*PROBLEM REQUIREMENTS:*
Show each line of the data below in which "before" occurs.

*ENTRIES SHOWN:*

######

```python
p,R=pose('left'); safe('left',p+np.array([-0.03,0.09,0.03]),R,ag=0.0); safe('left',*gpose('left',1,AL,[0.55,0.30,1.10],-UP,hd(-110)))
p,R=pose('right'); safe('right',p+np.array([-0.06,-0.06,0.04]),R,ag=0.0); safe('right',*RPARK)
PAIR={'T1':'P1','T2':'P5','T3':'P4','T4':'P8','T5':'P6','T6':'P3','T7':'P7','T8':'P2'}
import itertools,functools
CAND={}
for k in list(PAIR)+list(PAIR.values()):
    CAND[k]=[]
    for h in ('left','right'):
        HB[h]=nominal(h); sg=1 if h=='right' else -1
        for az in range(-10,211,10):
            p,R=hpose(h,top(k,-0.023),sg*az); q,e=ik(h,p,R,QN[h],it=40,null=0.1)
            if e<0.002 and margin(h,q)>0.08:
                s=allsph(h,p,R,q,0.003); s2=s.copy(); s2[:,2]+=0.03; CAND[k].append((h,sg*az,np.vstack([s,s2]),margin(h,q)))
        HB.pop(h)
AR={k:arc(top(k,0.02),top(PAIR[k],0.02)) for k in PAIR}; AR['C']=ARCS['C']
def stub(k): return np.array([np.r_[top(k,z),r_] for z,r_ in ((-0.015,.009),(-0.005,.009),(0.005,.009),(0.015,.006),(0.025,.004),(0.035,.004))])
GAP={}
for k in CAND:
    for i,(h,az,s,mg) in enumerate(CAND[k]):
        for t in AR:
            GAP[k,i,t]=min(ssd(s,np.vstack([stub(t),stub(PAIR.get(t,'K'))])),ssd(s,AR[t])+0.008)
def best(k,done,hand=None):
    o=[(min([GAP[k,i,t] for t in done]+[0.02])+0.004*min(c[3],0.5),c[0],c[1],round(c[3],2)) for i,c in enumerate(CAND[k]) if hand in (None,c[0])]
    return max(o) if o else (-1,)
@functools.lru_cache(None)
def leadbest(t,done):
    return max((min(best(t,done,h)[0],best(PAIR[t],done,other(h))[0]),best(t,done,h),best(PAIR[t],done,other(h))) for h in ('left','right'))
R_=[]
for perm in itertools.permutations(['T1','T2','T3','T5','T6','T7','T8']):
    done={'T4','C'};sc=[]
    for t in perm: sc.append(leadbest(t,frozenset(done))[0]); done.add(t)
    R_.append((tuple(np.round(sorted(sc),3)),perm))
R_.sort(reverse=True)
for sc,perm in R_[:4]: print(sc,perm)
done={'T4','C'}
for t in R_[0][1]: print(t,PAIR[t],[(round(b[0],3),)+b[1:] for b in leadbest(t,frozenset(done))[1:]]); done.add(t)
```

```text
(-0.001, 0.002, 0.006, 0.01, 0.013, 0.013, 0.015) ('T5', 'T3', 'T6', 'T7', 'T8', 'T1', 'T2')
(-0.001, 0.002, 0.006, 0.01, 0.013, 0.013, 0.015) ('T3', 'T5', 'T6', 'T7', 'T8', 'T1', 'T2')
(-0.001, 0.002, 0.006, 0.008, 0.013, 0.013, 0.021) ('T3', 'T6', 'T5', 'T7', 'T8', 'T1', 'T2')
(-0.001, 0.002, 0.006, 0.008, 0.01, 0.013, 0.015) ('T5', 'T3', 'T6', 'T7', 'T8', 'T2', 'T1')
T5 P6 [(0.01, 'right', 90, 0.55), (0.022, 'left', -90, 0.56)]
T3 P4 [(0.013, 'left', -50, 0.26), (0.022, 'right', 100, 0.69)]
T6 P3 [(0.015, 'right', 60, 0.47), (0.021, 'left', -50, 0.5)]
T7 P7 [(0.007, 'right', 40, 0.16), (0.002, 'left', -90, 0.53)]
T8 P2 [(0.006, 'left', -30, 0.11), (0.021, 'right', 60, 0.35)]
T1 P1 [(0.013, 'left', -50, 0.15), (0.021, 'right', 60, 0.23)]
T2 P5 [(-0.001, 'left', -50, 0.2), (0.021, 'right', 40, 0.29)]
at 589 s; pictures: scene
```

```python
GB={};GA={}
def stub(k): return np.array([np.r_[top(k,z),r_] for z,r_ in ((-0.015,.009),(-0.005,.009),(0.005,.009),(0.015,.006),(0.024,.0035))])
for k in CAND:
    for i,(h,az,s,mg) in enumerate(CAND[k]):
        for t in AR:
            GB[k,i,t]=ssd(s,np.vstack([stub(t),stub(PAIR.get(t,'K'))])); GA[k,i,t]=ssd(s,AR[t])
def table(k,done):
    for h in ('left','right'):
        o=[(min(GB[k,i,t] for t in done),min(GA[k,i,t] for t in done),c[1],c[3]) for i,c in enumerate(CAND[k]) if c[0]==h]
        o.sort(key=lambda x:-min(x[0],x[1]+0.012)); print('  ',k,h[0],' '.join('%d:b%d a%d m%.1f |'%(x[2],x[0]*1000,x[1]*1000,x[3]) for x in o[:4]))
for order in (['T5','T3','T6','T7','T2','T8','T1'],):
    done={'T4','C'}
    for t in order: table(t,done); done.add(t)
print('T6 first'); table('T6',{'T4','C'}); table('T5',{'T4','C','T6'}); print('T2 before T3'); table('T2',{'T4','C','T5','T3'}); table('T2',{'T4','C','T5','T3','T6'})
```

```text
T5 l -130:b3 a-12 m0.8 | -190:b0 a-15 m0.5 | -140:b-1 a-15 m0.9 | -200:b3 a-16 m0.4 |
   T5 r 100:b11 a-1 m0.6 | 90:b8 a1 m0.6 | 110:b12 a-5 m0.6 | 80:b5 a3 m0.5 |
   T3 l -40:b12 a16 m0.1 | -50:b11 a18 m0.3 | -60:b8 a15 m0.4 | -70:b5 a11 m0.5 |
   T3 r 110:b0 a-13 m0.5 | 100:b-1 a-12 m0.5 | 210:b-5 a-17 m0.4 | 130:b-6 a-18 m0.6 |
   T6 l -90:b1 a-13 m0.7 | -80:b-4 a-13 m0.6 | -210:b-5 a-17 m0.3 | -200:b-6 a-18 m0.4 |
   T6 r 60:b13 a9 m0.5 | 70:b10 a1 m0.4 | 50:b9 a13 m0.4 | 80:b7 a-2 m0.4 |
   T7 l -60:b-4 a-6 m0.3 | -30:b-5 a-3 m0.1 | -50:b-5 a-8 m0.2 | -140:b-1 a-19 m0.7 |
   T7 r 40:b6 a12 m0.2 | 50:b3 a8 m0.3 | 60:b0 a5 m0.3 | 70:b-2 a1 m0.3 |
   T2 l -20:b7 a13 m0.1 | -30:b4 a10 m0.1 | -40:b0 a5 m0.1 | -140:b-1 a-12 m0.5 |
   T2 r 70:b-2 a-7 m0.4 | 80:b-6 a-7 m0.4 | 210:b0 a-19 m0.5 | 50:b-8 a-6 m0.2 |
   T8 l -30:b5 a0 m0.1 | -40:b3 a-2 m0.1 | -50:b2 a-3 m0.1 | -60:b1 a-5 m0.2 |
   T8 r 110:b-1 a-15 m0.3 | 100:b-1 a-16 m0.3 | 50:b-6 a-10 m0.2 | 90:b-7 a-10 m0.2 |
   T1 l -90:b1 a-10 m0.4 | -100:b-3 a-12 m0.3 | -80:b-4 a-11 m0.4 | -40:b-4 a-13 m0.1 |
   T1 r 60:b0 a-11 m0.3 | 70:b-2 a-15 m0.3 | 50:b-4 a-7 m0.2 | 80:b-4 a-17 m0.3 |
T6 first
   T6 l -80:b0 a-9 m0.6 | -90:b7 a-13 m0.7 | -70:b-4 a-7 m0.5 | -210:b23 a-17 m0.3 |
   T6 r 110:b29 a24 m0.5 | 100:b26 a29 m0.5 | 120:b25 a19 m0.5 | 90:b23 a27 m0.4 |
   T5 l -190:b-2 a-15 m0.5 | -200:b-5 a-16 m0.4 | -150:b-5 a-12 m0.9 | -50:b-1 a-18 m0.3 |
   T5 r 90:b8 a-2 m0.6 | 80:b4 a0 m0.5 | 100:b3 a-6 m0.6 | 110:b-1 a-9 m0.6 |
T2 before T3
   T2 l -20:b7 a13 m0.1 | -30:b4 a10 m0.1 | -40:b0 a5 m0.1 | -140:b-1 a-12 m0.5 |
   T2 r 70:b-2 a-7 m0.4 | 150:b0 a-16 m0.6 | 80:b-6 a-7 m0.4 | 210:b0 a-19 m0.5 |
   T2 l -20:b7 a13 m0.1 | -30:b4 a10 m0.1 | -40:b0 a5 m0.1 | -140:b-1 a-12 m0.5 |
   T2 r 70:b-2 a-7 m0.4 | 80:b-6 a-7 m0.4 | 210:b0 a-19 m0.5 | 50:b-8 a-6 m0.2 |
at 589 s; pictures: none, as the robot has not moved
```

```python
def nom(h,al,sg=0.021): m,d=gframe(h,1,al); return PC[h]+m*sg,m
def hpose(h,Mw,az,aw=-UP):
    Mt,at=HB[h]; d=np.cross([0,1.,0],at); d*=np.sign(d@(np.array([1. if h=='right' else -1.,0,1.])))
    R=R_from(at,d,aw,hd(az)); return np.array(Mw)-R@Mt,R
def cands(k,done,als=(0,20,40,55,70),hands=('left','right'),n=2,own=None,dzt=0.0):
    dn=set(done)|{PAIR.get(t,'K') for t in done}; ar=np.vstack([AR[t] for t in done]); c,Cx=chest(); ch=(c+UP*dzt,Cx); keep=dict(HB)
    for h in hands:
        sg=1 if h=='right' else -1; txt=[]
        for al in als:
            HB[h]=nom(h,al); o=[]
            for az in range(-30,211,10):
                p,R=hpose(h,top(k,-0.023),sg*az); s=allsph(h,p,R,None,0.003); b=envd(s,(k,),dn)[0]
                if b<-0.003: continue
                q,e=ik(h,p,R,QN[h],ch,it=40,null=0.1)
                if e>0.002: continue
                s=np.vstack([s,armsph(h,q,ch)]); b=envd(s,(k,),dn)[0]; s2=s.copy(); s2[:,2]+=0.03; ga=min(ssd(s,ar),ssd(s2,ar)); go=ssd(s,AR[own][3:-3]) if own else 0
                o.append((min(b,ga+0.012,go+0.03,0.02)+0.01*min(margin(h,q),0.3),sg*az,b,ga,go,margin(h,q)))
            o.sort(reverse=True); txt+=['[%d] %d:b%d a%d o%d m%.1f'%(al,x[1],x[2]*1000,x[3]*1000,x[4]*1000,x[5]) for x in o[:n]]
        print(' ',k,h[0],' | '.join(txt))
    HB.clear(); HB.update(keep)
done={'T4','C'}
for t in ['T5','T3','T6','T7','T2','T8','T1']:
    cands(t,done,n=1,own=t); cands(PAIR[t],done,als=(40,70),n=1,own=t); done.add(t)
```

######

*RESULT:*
print('T6 first'); table('T6',{'T4','C'}); table('T5',{'T4','C','T6'}); print('T2 before T3'); table('T2',{'T4','C','T5','T3'}); table('T2',{'T4','C','T5','T3','T6'})
T2 before T3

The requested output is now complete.